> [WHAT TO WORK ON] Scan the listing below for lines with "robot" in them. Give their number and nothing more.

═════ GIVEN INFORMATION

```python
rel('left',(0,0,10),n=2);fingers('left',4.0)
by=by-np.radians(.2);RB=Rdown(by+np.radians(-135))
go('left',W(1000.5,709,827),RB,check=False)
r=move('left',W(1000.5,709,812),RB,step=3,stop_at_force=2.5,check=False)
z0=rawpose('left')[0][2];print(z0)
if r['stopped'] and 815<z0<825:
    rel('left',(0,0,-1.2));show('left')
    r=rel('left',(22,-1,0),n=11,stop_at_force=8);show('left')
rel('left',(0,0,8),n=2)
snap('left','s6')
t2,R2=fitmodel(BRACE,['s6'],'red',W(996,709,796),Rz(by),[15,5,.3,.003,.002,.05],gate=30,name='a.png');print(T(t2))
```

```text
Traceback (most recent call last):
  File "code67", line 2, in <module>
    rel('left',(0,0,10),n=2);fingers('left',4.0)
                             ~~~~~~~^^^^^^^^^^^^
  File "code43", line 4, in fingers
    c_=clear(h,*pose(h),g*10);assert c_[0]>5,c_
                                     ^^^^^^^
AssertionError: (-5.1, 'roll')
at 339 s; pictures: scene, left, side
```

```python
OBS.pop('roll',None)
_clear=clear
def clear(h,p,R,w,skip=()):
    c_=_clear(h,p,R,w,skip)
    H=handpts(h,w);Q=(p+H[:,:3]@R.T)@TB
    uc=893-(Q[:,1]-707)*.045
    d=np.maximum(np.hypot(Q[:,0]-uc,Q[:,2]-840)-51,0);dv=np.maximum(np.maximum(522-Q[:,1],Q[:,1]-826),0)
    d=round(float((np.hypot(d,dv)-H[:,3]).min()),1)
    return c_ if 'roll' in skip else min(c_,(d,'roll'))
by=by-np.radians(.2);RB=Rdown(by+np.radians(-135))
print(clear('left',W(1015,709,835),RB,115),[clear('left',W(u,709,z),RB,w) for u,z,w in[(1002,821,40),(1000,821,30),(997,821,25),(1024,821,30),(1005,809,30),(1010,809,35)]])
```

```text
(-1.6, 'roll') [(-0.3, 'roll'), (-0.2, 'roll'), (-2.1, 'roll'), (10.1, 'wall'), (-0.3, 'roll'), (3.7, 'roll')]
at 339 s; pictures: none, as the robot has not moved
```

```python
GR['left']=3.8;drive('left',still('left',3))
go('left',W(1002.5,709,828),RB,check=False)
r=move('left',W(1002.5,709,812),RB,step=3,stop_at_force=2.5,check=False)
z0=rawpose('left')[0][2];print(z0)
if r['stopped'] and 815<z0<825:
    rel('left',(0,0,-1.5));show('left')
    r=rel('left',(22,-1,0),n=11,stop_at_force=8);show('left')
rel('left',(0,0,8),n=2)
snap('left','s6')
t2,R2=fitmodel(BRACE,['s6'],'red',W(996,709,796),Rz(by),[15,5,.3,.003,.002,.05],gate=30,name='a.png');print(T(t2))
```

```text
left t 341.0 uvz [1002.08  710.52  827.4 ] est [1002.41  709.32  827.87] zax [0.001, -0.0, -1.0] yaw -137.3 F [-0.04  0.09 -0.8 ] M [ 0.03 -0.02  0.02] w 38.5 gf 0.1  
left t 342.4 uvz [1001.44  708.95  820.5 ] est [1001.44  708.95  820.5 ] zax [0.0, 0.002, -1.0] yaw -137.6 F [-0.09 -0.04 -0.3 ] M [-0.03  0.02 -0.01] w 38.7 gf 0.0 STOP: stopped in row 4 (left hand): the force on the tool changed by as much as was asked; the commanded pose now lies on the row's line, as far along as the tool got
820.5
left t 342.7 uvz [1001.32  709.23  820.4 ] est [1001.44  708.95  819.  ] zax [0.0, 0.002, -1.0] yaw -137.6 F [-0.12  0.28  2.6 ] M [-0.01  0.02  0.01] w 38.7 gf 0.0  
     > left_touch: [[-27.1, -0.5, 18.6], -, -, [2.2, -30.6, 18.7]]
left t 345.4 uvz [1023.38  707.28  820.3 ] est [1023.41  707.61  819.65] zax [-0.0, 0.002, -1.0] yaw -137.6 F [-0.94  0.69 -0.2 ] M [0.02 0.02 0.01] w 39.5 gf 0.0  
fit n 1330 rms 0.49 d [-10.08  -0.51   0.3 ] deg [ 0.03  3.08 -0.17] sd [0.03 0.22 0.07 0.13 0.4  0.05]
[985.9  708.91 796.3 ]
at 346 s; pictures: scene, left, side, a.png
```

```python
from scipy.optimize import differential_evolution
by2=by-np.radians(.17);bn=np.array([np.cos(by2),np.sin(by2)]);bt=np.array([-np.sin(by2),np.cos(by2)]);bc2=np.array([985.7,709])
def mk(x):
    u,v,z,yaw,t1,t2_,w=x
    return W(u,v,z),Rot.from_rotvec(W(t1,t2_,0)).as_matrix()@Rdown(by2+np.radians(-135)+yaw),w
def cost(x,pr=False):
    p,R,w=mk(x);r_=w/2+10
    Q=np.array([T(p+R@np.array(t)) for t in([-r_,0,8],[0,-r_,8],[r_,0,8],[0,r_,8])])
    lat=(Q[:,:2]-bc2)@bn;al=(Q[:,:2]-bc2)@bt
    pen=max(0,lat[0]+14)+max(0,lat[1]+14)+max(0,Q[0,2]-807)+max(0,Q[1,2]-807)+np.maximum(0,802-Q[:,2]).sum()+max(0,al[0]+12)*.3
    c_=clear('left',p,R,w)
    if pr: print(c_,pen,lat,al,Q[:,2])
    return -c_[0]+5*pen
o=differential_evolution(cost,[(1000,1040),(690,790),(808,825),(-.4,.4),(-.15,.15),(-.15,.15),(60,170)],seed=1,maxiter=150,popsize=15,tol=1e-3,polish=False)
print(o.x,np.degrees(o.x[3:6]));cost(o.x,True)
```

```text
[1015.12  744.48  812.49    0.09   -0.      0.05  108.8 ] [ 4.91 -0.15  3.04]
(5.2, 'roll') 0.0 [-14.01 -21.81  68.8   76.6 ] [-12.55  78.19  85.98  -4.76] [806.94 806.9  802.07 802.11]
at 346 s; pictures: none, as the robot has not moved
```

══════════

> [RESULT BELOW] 2